Они продолжали путь в молчании. Полуистлевшие кости неведомого зверя, опутанные паутиной, покоились среди величавых булыжников, в логове огнедышащего ящера, где все поросло мертвым лишайником, из которого сочилась затхлая зловонная влага; над этой безнадежной картиной хлопотали разноцветные облачка шумных насекомых, как священнослужители над мощами.
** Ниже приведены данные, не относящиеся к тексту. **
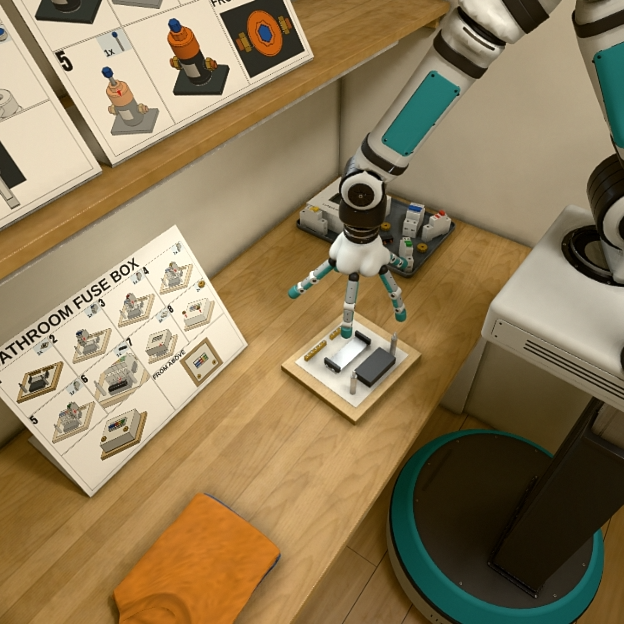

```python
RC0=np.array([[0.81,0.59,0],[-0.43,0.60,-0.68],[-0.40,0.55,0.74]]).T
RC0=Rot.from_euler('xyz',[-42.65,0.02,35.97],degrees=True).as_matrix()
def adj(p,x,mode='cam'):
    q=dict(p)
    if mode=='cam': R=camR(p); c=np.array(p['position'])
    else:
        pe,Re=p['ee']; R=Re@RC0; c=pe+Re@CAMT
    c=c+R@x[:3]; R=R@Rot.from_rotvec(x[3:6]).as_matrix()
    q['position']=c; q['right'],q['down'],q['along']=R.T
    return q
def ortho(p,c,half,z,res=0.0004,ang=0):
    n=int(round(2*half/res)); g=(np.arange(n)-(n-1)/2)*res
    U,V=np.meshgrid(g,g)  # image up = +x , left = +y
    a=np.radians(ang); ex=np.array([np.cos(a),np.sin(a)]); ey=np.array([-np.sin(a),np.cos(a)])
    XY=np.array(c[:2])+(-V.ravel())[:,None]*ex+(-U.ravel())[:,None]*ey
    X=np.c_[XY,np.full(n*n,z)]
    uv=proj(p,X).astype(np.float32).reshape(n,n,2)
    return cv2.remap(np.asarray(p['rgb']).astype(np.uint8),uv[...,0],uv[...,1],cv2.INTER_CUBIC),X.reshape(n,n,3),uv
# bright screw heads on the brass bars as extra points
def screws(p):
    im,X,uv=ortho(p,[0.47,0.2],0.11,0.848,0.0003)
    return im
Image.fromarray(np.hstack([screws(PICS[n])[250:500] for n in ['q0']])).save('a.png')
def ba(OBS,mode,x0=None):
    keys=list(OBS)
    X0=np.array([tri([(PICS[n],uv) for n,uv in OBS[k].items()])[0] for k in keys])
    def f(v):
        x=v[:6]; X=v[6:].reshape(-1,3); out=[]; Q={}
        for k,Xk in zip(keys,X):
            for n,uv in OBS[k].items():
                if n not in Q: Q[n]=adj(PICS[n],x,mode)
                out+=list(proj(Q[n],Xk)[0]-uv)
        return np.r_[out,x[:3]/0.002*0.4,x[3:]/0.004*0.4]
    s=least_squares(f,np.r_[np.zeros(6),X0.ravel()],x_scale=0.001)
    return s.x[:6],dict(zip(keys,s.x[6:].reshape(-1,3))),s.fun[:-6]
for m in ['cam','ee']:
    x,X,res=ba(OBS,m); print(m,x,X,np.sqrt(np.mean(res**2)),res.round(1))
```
Горбоносый снял шляпу в поминальном жесте.
Кареглазый глянул на него, застопорил лошадь и пристально посмотрел на разлагающуюся падаль.
Хотел запомнить мельчайшие детали, сделать какой-то слепок и унести это зрелище в собственных глазах.
Длиннолицый сплюнул и пробормотал:
– Он смерть смертью попрал.
Кареглазый бессмысленно глядел на него. Наемник спрыгнул с лошади, пошарил в седельной сумке и извлек коробок, зажег одну спичку и осторожно поднес к гуще мошкары и насекомых, и мух, шарахающихся от огонька.
– Они понимают жар. Красота, какая красота! – сказал он, потом тряхнул рукой и вернулся в седло. Кареглазый постепенно сходил с ума.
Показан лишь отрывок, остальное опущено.